Em tempos de computação ubíqua, vivemos em um momento em que não podemos ignorar a nossa relação com a tecnologia e como ela afeta e transforma nosso cotidiano e nossas vidas. Com o intenso interesse e pesquisa no campo da Internet das coisas (IoT), vemos que as interações entre homem e máquina se tornam cada vez mais invisíveis, muitas vezes não precisamos mais pressionar um botão para tomar uma ação, sensores e algoritmos de inteligência artificial começam a funcionar quase como adivinhos. Mas, ao contrário de um cenário místico de previsão do futuro, são trabalhados dados e análises sistêmicas.
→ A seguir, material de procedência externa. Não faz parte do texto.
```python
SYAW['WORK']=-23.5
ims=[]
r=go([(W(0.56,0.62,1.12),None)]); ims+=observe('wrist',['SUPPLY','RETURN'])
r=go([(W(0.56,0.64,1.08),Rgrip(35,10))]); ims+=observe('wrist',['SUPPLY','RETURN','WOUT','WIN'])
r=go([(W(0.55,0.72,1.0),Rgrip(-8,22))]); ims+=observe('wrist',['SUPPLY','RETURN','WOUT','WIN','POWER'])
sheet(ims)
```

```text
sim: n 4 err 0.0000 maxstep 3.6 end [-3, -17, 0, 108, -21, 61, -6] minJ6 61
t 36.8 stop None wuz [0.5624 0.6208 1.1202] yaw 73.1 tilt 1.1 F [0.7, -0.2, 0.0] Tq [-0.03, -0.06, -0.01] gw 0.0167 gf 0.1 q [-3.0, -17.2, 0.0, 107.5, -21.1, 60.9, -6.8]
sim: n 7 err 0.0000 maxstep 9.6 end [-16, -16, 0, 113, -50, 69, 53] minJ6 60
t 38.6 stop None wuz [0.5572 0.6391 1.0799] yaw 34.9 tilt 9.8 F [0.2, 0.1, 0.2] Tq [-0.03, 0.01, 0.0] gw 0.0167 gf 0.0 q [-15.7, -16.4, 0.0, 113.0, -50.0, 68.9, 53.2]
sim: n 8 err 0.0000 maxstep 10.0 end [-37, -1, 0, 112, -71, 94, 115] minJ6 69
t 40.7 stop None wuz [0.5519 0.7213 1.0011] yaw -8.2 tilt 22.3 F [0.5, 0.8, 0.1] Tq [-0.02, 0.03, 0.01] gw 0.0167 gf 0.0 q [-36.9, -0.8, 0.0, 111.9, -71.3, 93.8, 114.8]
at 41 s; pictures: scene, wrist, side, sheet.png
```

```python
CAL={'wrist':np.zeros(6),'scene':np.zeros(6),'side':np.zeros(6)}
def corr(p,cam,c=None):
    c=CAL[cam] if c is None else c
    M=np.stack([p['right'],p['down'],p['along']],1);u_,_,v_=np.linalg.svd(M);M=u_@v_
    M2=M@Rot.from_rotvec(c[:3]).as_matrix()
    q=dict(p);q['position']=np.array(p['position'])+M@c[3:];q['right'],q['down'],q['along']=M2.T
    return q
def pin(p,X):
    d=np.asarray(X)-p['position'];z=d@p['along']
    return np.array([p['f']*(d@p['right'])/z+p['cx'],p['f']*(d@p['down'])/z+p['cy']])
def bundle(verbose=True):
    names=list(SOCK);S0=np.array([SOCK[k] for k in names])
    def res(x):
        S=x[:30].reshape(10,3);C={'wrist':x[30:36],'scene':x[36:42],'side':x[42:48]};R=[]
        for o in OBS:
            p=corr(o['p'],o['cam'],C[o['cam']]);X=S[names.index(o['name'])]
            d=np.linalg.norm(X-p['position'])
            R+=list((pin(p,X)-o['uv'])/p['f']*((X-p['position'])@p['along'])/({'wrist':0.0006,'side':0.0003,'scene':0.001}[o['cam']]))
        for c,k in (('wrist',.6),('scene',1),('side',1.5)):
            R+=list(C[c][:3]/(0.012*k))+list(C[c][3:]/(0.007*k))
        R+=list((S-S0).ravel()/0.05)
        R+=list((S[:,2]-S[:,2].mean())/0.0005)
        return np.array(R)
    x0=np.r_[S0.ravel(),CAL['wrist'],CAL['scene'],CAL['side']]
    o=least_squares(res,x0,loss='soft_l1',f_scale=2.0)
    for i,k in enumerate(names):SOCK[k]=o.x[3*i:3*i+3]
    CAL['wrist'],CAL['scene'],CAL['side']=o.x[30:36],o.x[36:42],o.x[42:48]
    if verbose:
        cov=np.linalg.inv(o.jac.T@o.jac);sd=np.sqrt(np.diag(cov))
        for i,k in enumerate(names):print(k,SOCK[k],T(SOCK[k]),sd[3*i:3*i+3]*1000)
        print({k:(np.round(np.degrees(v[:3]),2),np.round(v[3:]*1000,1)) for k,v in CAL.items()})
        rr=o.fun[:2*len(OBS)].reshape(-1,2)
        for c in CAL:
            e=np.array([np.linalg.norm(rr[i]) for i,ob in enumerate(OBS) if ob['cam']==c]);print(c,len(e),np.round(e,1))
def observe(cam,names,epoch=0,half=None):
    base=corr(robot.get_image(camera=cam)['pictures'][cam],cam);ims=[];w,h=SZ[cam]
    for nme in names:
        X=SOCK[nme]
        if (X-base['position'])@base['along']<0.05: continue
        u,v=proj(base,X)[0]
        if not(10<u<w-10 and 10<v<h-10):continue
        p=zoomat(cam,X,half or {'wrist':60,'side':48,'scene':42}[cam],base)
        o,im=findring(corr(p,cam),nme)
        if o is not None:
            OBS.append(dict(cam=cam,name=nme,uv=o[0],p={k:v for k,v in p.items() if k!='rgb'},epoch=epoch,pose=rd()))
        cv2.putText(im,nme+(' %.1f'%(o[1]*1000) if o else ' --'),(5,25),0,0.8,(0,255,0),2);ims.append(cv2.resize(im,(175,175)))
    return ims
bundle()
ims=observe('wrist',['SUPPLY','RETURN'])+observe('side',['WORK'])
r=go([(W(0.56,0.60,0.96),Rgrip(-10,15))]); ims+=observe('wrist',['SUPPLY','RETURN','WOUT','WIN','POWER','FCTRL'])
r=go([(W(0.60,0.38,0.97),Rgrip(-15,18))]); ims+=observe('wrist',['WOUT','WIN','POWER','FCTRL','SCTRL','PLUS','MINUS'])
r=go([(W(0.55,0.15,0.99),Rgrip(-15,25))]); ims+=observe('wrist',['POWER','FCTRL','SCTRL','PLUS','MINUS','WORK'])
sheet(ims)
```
Até que ponto esse tipo de tecnologia pode nos trazer qualidade de vida sem torná-la uma sequência de protocolos?

Os objetos ganham uma nova dimensão, uma interconectividade global de informações. Tudo está conectado a uma rede global, tudo está na nuvem, e o que é essa conexão em nuvem senão uma grande memória coletiva externalizada?

Dessa forma, fica à mostra um futuro em que os ambientes respondam às nossas memórias, criem as suas próprias e perpetuem o ciclo histórico, como já vimos, do homem utilizando suas tecnologias buscando significado, dando significância e construindo a sua memória.